Alright it’s time to get to the diary.
Bets for the crowd to follow along with:
- Super Bowl box #s (where you win with a combination of the last digit of each teams score)
- Under Carrie Underwood Anthem (1:42) (I’ll explain my change later)
- Under Kim Kardashian live appearances (2.5)
- Under Archie Manning live appearances (4.5)
- Under Hurricane Katrina references (2.5)
- The first play challenged will stand
- Clear/Water dumped on the winning coach (audibled from Red because RED has never won…research goes a long way in nutty bets like these)
- Under 57.5 points
- Almost everyone at the party bet the Colts
6:21 – Carrie Underwood Anthem time.

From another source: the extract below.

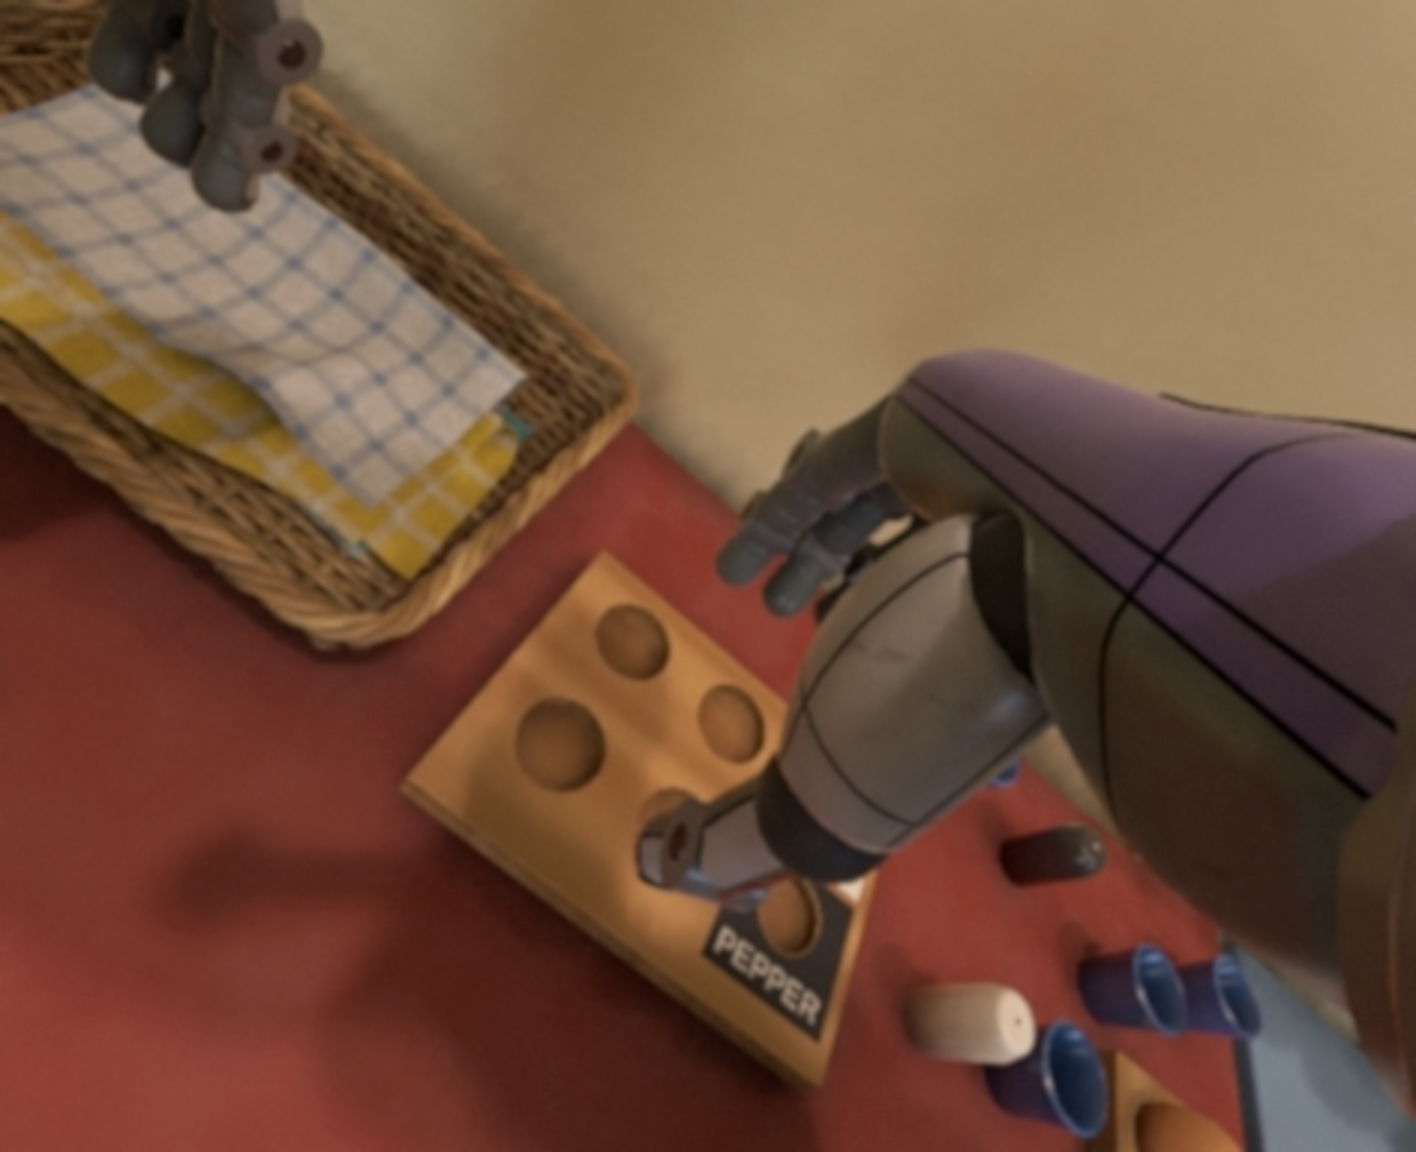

Now despite writing that I was going to bet the over, an hour of pre-game research with prop-bet gurus Jeff Alexander and Jerry Silverberg had us clocking Carrie at 1:40ish from a sound-check rehearsal. This had us bet the under. As the anthem got to the half way mark, all of us liked how quick she got out to start along with some very fluid verse transitions. Then disaster strikes, as Carrie clearly had money on the over. She stretched out “free” an anthem record 10 seconds. Over hits, and I am pissed for second guessing myself.
6:28 – Head Referee Scott Green? A Jewish ref? I like my chances on this coin toss!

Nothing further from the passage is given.